L’idée que vous ne pouvez pas être totalement français, parce que vous portez un certain type de vêtement à l’école, ne semble pas en entrer dans les lignes des idées habituelles sur la laïcité française historique », a expliqué Katz.
« Et donc ce sécularisme militant que l’Etat français a imposé dans les espaces publics a rendu beaucoup plus facile de porter cette accusation contre les Musulmans et sur leur non-appartenance ».
Cela a également créé une vulnérabilité pour les Juifs dans certains contextes également, est-il convaincu.
« Parce que les Juifs s’identifient beaucoup plus publiquement avec Israël et leur propre religion en France au cours des dernières décennies, le sentiment d’appartenance à la France a également posé un véritable défi pour les Juifs aussi », a-t-il précisé.
Avant de terminer notre conversation, Katz a abordé l’avenir des relations entre Juifs et Musulmans et l’État français.
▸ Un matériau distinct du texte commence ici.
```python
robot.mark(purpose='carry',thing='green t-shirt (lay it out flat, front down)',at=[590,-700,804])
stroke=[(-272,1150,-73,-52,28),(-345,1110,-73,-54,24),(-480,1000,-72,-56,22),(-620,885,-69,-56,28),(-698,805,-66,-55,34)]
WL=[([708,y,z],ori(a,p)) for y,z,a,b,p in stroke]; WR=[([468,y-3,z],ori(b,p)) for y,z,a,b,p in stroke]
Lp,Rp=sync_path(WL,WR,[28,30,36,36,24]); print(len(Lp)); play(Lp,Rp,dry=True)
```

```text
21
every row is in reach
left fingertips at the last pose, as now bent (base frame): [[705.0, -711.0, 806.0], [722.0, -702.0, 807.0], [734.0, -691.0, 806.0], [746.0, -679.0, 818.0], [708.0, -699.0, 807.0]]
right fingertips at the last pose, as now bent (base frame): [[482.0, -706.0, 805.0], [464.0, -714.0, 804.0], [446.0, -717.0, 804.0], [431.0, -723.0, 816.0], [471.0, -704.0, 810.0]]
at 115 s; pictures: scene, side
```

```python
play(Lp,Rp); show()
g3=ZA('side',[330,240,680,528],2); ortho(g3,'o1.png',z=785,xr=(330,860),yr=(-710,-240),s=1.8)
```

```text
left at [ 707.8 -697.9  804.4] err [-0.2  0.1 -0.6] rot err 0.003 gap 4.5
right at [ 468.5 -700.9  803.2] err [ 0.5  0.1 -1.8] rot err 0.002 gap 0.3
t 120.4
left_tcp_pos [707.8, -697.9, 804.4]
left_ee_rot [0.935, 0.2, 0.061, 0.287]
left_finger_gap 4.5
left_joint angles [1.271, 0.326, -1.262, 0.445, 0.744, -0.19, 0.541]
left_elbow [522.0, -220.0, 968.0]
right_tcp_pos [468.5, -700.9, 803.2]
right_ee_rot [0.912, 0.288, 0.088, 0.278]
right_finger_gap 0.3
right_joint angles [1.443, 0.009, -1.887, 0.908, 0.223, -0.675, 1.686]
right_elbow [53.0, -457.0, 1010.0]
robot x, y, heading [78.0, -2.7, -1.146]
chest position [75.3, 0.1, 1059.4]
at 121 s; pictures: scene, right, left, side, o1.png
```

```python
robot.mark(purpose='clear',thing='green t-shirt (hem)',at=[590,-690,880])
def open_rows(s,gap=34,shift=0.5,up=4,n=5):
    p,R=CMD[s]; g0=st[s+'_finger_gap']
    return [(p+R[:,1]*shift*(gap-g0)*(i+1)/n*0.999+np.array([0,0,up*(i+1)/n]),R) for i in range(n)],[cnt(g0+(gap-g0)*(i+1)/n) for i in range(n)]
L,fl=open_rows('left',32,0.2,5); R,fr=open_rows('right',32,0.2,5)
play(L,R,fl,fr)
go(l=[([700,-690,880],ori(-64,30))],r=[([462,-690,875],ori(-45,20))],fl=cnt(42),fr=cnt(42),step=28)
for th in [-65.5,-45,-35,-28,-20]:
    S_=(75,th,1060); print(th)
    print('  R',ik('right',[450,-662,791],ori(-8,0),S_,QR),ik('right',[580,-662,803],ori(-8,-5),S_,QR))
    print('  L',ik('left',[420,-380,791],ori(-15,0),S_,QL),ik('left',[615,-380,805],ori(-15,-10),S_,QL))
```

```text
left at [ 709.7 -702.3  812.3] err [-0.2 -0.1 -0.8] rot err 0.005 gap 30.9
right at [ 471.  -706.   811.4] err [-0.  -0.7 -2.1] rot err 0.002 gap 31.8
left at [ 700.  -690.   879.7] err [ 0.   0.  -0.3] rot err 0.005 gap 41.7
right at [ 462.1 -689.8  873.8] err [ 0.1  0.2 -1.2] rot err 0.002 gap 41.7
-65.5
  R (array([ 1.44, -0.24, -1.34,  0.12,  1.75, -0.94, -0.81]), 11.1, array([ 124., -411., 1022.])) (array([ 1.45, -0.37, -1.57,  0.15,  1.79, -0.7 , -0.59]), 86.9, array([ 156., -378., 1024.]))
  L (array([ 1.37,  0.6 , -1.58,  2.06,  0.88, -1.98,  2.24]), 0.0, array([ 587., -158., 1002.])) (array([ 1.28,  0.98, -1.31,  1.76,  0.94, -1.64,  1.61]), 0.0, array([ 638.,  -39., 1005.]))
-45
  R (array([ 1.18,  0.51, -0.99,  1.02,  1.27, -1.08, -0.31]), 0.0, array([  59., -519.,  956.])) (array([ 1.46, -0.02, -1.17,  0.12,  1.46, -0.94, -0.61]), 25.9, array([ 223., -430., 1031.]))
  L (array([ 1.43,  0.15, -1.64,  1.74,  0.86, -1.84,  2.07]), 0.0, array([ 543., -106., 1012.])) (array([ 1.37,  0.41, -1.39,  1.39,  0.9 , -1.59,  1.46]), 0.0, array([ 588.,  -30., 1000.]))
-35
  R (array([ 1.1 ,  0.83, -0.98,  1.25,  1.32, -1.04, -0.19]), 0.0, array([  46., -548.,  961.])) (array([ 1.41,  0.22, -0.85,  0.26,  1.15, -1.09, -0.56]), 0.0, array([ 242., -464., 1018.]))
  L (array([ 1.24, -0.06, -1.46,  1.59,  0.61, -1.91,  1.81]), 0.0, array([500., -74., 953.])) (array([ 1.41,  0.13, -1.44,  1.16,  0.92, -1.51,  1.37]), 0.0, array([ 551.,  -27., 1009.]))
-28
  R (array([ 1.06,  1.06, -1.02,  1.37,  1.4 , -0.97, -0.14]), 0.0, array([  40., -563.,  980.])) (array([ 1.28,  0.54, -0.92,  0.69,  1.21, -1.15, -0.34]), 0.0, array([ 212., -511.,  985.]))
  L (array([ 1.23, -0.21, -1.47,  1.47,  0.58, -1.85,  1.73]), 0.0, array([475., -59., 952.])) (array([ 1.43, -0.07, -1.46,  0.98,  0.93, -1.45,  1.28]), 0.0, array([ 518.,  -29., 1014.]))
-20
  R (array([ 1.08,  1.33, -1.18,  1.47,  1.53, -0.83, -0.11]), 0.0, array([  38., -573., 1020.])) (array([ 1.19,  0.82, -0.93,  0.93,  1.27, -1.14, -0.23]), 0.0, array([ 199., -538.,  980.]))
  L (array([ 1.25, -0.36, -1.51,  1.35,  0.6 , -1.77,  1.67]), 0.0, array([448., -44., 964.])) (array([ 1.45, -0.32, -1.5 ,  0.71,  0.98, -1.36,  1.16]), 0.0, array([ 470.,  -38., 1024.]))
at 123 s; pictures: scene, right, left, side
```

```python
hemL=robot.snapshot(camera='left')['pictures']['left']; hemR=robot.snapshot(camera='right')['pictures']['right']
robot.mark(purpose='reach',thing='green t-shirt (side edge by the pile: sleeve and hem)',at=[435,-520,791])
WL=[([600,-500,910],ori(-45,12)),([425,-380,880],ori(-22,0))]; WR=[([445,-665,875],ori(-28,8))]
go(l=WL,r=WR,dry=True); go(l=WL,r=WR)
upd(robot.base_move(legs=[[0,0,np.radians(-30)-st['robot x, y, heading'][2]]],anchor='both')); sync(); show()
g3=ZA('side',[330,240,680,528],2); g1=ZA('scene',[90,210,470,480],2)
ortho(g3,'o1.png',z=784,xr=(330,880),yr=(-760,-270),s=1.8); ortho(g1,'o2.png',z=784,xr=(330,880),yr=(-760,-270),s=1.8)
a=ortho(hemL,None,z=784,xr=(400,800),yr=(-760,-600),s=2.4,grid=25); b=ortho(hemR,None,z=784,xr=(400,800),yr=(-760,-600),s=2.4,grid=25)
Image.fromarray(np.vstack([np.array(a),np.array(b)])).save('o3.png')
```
Comme beaucoup, Katz a prédit que cela ne va que s’empirer, en particulier avec la crise actuelle des réfugiés syriens qui multiplie le nombre de citoyens apatrides qui errent à travers l’Europe – fuyant la guerre et la persécution – plus que pendant la Seconde Guerre mondiale.
Katz croit que la France doit faire en sorte que sa population musulmane se sente plus à l’aise au sein de l’État-nation afin d’améliorer la situation.
« Le petit nombre de réfugiés que la France a accepté [d’accueillir] dans la crise des réfugiés syriens reflète clairement la profondeur de la crise avec sa population musulmane », a affirmé Katz.
« Malheureusement, cette attitude négative continuera à exacerber les tensions dans un avenir prévisible », a-t-il ajouté.
L’expert prétend qu’il existe une attitude profondément négative envers les musulmans qui se répand à travers la France, qui refuse de prendre tout type de leadership européen face à la crise des réfugiés.
« La France est censée être un pays qui se considère comme le créateur des droits de l’Homme moderne, en sortant de la révolution française. C’est vraiment un moment triste de son histoire », s’est ému Katz.